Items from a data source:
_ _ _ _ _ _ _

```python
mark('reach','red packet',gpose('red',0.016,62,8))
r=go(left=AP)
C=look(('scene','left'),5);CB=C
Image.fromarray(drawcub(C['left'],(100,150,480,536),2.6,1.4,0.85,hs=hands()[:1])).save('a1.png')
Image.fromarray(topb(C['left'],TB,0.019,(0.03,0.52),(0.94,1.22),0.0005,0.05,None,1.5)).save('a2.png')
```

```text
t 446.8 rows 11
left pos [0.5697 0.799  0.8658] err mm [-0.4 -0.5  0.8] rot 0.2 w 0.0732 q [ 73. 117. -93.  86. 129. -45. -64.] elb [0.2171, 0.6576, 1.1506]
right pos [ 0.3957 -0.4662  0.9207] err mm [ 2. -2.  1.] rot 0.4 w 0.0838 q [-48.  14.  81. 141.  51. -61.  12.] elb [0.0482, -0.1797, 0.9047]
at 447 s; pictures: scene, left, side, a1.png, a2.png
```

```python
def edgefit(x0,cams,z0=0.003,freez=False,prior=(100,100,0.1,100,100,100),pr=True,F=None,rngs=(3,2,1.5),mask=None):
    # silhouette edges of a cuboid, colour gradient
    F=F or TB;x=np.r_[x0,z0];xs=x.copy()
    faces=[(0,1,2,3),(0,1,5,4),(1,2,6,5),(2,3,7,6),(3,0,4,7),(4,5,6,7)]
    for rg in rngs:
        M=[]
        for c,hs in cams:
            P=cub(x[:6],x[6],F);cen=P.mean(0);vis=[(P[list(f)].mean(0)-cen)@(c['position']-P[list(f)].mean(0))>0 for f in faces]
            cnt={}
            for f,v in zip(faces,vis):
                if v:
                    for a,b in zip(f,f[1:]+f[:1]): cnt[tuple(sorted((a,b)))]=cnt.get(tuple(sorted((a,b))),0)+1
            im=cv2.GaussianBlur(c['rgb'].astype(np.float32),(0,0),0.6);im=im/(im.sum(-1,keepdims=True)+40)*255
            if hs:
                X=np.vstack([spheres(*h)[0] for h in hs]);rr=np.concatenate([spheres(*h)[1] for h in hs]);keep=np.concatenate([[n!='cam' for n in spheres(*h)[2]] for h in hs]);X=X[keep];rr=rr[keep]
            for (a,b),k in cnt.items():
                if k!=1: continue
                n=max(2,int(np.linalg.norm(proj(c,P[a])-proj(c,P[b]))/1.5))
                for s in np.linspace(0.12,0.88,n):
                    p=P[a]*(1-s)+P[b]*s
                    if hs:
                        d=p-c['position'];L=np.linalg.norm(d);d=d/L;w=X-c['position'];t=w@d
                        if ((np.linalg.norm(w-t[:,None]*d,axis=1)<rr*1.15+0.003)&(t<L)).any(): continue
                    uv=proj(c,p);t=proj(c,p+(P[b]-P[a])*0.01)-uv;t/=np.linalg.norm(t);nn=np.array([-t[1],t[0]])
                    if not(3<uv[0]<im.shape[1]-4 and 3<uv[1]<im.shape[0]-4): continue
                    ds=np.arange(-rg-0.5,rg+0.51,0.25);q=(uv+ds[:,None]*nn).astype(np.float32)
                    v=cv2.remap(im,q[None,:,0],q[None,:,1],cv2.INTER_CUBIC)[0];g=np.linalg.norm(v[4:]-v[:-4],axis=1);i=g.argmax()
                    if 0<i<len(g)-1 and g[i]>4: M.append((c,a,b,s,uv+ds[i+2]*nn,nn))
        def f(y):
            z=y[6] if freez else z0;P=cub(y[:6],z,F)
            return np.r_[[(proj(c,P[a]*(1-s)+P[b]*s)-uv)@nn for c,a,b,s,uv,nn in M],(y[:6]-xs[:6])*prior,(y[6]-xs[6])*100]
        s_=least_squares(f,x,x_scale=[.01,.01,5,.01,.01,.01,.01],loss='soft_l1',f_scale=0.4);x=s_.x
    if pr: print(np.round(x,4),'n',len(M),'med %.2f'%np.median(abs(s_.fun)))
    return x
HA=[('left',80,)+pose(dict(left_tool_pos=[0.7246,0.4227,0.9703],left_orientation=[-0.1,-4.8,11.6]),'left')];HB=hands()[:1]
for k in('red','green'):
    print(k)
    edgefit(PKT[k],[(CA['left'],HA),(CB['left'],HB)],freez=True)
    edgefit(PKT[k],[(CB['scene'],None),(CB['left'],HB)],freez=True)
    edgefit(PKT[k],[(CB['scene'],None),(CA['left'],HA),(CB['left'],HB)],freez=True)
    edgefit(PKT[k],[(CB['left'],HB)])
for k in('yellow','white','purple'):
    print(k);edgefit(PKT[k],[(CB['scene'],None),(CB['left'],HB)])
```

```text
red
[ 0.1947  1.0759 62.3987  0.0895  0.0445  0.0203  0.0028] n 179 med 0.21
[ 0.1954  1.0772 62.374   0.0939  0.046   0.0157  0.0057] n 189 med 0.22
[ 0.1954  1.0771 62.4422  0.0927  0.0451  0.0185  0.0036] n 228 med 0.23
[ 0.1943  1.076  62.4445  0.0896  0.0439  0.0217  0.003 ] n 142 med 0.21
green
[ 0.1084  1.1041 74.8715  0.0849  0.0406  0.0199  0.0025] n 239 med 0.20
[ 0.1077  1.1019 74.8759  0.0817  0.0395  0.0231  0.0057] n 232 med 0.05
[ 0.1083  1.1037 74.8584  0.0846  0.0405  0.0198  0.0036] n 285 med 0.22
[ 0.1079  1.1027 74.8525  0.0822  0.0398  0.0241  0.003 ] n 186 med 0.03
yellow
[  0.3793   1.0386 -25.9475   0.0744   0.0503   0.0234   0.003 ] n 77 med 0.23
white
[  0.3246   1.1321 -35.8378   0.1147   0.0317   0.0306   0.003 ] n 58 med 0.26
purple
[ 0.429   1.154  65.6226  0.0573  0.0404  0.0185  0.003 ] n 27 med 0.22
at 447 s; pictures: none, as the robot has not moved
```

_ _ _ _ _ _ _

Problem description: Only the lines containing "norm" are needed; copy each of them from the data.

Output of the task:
                n=max(2,int(np.linalg.norm(proj(c,P[a])-proj(c,P[b]))/1.5))
                        d=p-c['position'];L=np.linalg.norm(d);d=d/L;w=X-c['position'];t=w@d
                        if ((np.linalg.norm(w-t[:,None]*d,axis=1)<rr*1.15+0.003)&(t<L)).any(): continue
                    uv=proj(c,p);t=proj(c,p+(P[b]-P[a])*0.01)-uv;t/=np.linalg.norm(t);nn=np.array([-t[1],t[0]])
                    v=cv2.remap(im,q[None,:,0],q[None,:,1],cv2.INTER_CUBIC)[0];g=np.linalg.norm(v[4:]-v[:-4],axis=1);i=g.argmax()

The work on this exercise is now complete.